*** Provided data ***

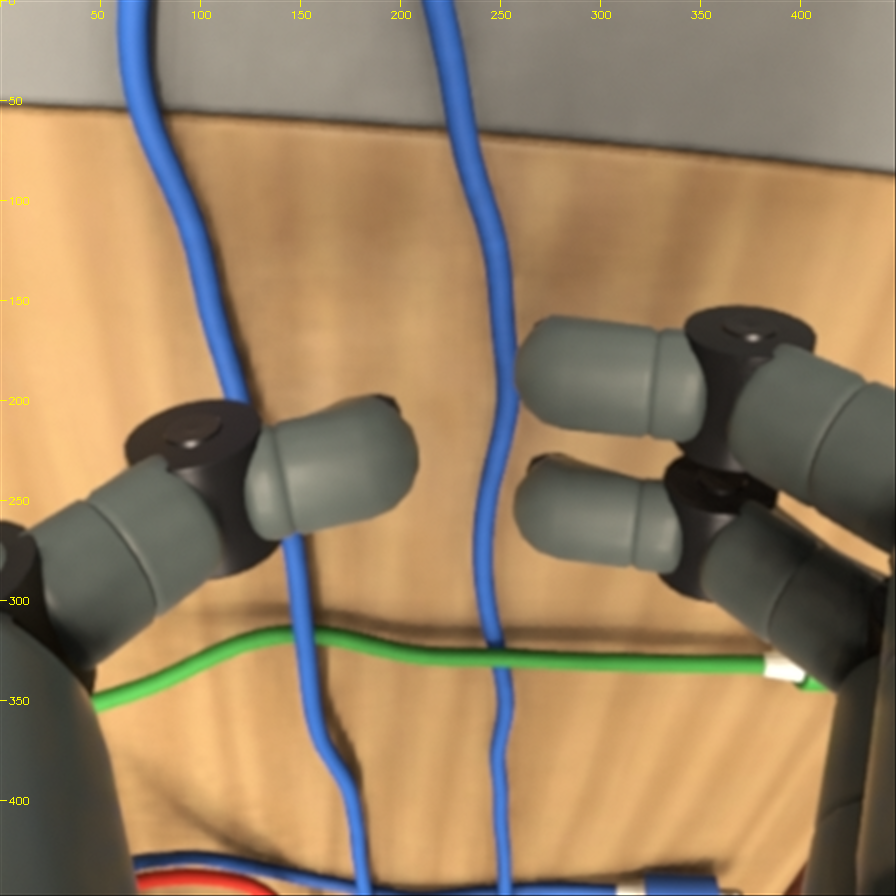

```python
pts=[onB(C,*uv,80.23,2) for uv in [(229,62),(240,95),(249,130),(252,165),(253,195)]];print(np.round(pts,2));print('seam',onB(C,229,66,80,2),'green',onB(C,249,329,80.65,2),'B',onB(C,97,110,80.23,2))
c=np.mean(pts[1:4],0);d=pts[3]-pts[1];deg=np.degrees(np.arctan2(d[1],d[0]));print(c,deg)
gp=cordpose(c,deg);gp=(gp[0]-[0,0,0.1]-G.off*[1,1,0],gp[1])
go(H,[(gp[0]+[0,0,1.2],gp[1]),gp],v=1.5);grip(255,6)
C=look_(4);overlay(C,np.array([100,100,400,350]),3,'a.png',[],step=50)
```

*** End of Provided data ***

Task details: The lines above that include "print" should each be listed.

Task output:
pts=[onB(C,*uv,80.23,2) for uv in [(229,62),(240,95),(249,130),(252,165),(253,195)]];print(np.round(pts,2));print('seam',onB(C,229,66,80,2),'green',onB(C,249,329,80.65,2),'B',onB(C,97,110,80.23,2))
c=np.mean(pts[1:4],0);d=pts[3]-pts[1];deg=np.degrees(np.arctan2(d[1],d[0]));print(c,deg)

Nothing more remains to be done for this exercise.